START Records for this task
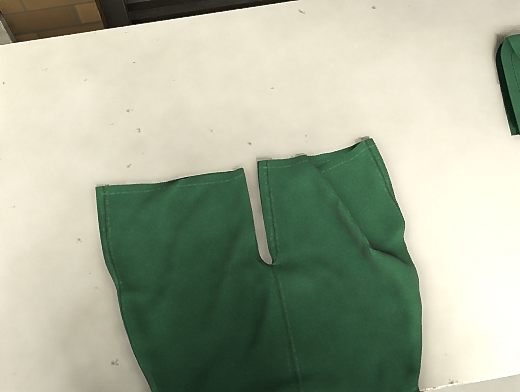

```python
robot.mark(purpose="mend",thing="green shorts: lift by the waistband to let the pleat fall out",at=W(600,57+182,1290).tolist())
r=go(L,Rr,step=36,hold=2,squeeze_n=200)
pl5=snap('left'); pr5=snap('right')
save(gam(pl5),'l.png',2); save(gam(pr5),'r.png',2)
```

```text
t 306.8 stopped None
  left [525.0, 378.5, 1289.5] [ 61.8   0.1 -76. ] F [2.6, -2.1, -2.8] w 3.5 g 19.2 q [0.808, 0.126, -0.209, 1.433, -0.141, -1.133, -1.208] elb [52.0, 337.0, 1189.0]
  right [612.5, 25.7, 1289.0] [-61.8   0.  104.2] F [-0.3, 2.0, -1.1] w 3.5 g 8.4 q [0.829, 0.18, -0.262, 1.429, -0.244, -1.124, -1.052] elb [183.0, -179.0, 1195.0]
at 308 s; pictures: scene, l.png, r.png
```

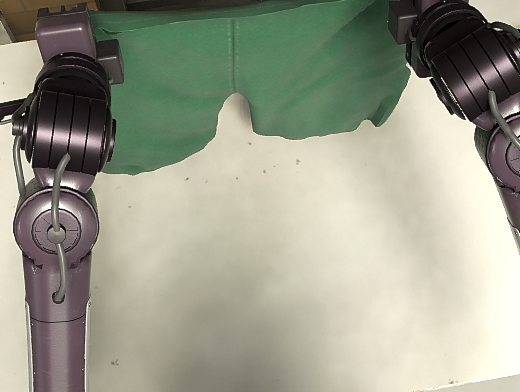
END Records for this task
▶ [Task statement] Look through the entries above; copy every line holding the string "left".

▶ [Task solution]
pl5=snap('left'); pr5=snap('right')
  left [525.0, 378.5, 1289.5] [ 61.8   0.1 -76. ] F [2.6, -2.1, -2.8] w 3.5 g 19.2 q [0.808, 0.126, -0.209, 1.433, -0.141, -1.133, -1.208] elb [52.0, 337.0, 1189.0]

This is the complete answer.